A lot of screw-ups these days sound the same: the system discovers a correlation that really does exist, but has bigoted overtones.

Today’s finding was a nice one-slide demo of how unspoken bias can creep into machine learning: translating two phrases into Turkish and back again (source):

He is a baby sitter.
She is a doctor.

O bir bebek bakıcısı.
O bir doktor.

Yes, Turkish has a un-tittled ı distinct from its tittled i. Turkish also is a genderless language, so you’ll notice the first two words (approximately, “it is”) are the same for both sentences in Turkish.

Now, let’s have Google translate that back to English. Anyone? Anyone? Right:

She is a baby sitter.
He is a doctor.

The algorithm learned this. It learned that this was the most likely translation, that baby sitters are female and doctors are male. And because this is the way its programmers made it, the most likely one becomes the only one.

Pattern-Finding Algorithms

This is how ML currently works. It is a pattern-finding system. If it finds a “correct” pattern — which is to say, a pattern more likely than others, and one that fits enough of the training set — it goes with it, whole-heartedly. There is no “65% he is a doctor, 35% she is a doctor” (the actual US statistics).

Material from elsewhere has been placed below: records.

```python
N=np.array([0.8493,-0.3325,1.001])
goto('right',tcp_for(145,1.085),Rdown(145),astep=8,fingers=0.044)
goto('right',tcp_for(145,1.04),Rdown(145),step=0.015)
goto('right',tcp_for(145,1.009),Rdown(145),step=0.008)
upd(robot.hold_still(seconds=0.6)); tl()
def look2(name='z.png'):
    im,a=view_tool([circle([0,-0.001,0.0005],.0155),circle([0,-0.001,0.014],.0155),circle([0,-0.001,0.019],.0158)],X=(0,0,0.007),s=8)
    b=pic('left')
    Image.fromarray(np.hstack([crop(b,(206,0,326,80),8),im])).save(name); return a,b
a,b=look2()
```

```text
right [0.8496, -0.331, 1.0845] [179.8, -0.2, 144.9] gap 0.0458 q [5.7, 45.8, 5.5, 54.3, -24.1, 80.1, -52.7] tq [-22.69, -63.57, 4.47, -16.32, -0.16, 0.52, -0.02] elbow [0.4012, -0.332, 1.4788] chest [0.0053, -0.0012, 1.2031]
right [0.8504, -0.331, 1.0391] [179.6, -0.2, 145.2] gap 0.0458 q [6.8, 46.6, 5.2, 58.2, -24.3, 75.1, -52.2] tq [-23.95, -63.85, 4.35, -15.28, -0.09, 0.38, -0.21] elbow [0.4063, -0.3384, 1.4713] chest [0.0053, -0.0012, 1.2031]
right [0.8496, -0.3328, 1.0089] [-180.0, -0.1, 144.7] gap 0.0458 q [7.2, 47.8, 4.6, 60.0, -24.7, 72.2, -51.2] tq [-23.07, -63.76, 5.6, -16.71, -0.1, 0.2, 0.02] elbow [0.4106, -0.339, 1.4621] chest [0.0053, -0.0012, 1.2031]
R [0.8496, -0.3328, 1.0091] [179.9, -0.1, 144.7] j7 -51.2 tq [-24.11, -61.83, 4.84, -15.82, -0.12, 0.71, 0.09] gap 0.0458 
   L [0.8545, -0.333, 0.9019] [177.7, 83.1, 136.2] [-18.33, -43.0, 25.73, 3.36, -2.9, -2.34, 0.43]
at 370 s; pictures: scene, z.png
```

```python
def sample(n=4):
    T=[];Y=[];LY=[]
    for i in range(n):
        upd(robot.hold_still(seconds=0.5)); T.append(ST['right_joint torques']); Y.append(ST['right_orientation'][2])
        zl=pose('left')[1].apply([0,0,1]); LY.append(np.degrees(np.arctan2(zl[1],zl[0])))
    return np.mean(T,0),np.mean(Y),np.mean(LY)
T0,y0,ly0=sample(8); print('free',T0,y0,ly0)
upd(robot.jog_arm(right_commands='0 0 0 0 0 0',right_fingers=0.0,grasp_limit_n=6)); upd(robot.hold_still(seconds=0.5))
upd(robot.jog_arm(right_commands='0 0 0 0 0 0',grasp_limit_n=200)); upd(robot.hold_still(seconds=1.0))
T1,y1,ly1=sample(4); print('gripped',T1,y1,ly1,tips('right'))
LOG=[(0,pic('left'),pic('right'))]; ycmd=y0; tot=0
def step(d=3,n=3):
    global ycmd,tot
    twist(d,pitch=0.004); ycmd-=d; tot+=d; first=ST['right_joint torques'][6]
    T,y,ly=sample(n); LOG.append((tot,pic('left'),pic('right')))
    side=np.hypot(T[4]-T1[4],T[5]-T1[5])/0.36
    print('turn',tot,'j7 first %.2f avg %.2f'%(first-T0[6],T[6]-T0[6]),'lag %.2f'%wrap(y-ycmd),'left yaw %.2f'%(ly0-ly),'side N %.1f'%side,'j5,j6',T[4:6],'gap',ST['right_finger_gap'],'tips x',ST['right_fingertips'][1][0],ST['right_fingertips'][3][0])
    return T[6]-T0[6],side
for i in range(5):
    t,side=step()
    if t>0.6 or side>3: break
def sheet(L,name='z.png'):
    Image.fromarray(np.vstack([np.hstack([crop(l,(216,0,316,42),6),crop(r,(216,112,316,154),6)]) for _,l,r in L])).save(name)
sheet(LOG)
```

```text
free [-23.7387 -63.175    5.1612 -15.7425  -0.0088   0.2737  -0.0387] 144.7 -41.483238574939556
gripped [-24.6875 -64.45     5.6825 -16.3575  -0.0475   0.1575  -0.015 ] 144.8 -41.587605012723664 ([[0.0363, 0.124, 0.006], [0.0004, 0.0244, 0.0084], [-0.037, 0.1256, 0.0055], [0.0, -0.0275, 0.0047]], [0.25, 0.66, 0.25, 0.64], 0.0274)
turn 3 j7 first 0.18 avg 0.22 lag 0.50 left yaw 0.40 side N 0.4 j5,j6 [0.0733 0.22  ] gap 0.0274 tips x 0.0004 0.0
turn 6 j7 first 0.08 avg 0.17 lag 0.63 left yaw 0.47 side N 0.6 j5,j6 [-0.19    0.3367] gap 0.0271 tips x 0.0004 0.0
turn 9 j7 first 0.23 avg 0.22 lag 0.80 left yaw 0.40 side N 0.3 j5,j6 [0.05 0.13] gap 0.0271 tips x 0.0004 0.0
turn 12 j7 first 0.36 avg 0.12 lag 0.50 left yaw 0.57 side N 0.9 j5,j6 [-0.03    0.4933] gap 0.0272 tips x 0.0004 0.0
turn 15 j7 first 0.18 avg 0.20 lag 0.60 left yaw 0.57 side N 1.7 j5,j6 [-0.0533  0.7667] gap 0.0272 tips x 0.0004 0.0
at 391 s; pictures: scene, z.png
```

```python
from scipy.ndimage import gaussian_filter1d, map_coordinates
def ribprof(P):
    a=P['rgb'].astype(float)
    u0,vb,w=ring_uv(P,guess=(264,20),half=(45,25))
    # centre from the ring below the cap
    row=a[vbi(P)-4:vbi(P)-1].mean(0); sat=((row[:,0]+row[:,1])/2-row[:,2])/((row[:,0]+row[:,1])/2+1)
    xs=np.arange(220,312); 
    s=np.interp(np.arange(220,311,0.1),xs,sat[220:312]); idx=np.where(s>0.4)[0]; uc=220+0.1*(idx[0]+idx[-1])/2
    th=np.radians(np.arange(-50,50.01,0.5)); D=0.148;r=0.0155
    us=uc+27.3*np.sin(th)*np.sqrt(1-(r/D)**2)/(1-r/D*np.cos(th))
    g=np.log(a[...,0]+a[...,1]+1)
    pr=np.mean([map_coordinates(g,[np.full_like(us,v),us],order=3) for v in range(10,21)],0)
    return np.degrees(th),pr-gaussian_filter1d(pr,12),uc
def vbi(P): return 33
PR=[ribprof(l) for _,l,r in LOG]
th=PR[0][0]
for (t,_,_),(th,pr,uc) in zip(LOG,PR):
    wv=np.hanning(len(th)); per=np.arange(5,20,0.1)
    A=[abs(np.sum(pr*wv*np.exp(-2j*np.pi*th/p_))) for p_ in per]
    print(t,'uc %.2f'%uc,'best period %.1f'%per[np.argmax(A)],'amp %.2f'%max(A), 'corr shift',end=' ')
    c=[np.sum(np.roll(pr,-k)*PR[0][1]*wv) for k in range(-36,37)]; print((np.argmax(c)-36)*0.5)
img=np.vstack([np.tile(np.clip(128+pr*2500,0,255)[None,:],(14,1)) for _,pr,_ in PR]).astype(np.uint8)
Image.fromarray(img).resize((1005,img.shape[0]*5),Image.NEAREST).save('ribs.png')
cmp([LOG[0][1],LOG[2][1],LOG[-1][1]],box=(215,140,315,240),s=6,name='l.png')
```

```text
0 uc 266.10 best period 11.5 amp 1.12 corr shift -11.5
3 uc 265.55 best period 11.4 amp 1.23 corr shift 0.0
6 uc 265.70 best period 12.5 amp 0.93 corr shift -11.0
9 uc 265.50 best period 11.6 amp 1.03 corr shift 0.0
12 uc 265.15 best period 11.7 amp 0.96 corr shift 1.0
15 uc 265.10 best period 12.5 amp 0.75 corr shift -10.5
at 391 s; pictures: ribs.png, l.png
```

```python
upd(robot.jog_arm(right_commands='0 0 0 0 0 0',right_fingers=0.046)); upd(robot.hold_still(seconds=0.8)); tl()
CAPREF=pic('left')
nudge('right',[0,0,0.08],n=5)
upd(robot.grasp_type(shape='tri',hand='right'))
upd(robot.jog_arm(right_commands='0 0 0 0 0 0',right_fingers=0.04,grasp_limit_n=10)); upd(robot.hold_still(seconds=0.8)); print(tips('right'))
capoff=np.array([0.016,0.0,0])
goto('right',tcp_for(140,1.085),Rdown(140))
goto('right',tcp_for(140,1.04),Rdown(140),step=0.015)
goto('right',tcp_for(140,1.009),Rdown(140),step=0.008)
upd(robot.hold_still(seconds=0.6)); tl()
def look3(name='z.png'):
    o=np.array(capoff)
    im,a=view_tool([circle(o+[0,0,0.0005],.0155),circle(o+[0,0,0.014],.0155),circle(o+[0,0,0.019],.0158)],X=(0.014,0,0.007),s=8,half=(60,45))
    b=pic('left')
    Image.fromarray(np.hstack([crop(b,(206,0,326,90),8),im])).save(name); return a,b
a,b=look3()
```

Someone programmed it this way — someone who perhaps tried the other way (“here are ten possible translations”) and discovered that people reacted poorly to it. Their users want THE answer. They don’t want “he/she is a doctor”, either, as that’s not what language looks like when in typical use.

So the programmer decided to give a right answer — but one that reinforces stereotypes, and erases all alternatives, and in doing so fights back against social progress in subtle, pervasive ways.

Marked exceptions

Humans learn similarly. We quickly find patterns and associations, and stick with them. (“This! THIS is the remote control that works.”) And we over-fit sometimes, too. Ate dodgy fish tacos one time and got food poisoning? Boy howdy, your stomach is now going to refuse ALL fish tacos, maybe all restaurants on that block, maybe all fish, until you can figure out how to give it some counter-examples.

But we also have this thing, because we know this is how we learn: we mark exceptions carefully. We do it in a particular way that says NO! I am breaking an established correlation you have.

A trivial example is the name of my town — Waltham. US English says, “pronounce that spelling WALL-thum”. Almost all the other -thams in your life are pronounced with a “-thum” (or, properly, /-θəm/). (We’re ignoring Chatham, because New England, but that’s kind of the point.)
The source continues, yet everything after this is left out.